Stichtag

19. Oktober 2008 - Vor 95 Jahren: Deutsche Lebens-Rettungs-Gesellschaft gegründet

Meist passiert es still und unentdeckt, mitten im Trubel der anderen Badenden. "Es gibt welche, die sind ertrunken, und zwei, drei Meter neben ihnen waren Badegäste, die haben es nicht gemerkt", berichtet Rettungsschwimmer Manfred Sommer. Jeden Sommer ist der 42-Jährige auf Sylt für die Deutsche Lebens-Rettungs-Gesellschaft (DLRG) im Einsatz. Allein im letzten Jahr starben nach Angaben der DLRG mindestens 484 Menschen in deutschen Gewässern. Ebenso viele konnten in letzter Sekunde von ehrenamtlichen Strandwächtern der DLRG vor dem Ertrinken gerettet werden. "Jeder Deutsche ein Schwimmer, jeder Schwimmer ein Retter", lautet der Leitsatz dieser weltweit größten Freiwilligen-Organisation ihrer Art. Seit 95 Jahren bringt sie den Menschen nicht nur das Schwimmen bei, sondern bildet sie auch aus, Ertrinkende in Sicherheit zu bringen und ihnen Erste Hilfe zu leisten. Den Anlass zu Gründung der DLRG lieferte im Juli 1912 ein tragisches Unglück auf der Insel Rügen.

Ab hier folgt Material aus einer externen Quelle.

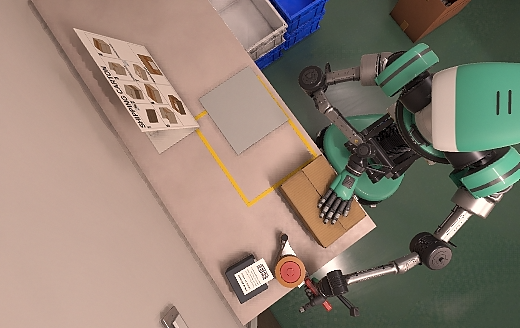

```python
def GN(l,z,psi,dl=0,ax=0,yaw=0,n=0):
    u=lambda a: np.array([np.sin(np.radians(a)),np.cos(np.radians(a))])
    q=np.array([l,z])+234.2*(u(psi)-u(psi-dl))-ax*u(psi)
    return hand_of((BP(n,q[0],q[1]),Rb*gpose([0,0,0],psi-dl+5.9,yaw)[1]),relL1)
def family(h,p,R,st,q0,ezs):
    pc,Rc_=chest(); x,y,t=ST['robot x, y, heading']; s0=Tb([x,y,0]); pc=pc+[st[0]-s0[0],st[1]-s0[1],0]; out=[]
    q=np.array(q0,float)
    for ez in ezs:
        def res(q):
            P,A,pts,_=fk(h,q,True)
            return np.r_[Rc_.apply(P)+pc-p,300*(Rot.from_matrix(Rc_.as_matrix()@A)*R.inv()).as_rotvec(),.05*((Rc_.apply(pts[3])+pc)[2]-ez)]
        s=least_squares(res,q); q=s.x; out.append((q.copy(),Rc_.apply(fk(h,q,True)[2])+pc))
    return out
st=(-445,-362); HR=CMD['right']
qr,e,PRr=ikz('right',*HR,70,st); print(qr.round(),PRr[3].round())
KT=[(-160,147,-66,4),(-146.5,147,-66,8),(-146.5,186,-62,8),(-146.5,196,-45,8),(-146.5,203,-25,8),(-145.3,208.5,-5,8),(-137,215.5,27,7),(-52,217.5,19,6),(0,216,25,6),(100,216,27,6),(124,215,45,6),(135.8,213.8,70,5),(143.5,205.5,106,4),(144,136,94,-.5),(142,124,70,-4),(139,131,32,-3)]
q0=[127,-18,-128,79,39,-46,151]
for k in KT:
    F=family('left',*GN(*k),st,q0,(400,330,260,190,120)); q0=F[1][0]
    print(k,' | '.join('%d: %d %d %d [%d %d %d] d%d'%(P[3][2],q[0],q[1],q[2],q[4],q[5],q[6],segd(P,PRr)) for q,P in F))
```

An die 1.000 Schaulustige drängeln sich an jenem Sommersonntag auf der 600 Meter langen Seebrücke von Binz. Gespannt erwarten sie die Ankunft des Bäderdampfers "Kronprinz Wilhelm", als plötzlich der Pfeiler am Kopf der Landungsbrücke zusammenbricht und hunderte Urlauber in die Ostsee stürzen. Die Davongekommenen starren wie gelähmt auf das Chaos und sehen hilflos dem verzweifelten Überlebenskampf der Ertrinkenden zu. Nur knapp drei Prozent der Deutschen können zu jener Zeit schwimmen. Es dauert, bis wenigstens einige beherzte Männer eingreifen. Doch für 17 Menschen, darunter sieben Kinder, kommt an jenem Tag jede Hilfe zu spät. Neben dem Entsetzen über die Katastrophe breitet sich in der Öffentlichkeit auch tiefe Scham darüber aus, dass kaum jemand fähig oder willens war, Schlimmeres zu verhüten. Der Schock von Binz bewirkt, dass 15 Monate später, am 19. Oktober 1913, in Leipzig die Deutsche Lebens-Rettungs-Gesellschaft gegründet wird.

Schon nach kurzer Zeit erteilt die DLRG in weiten Teilen des Landes Schwimmunterricht, bildet die ersten Rettungsschwimmer aus und errichtet Wachstationen an beliebten Badestränden. Das Engagement nach dem Vorbild der britischen Royal Life Saving Society zahlt sich aus. Mit steigenden Mitgliederzahlen und immer besserer Ausrüstung gehen die tödlichen Unfälle im Wasser kontinuierlich zurück. Gab es bei Gründung der DLRG jährlich rund 5.000 Tote durch Ertrinken, waren es 1960 nur noch etwa 2.000. Heute kommen noch rund 500 Menschen pro Jahr im Wasser ums Leben. Weil aber in den vergangenen Jahren reihenweise kommunale Bäder geschlossen worden sind, schlagen die Lebensretter nun Alarm: Immer weniger Schulen sind in der Lage, Schwimmunterricht zu erteilen. So können inzwischen laut DLRG mehr als 30 Prozent aller Kinder nach der Grundschule gar nicht oder nicht ausreichend gut schwimmen. Damit steigen auch die Nachwuchssorgen der DLRG, die sich ein ehrgeiziges Ziel gesetzt hat: Bis 2020 wollen die Wasserretter die Zahl der Opfer durch Ertrinken noch einmal um die Hälfte auf 250 reduzieren.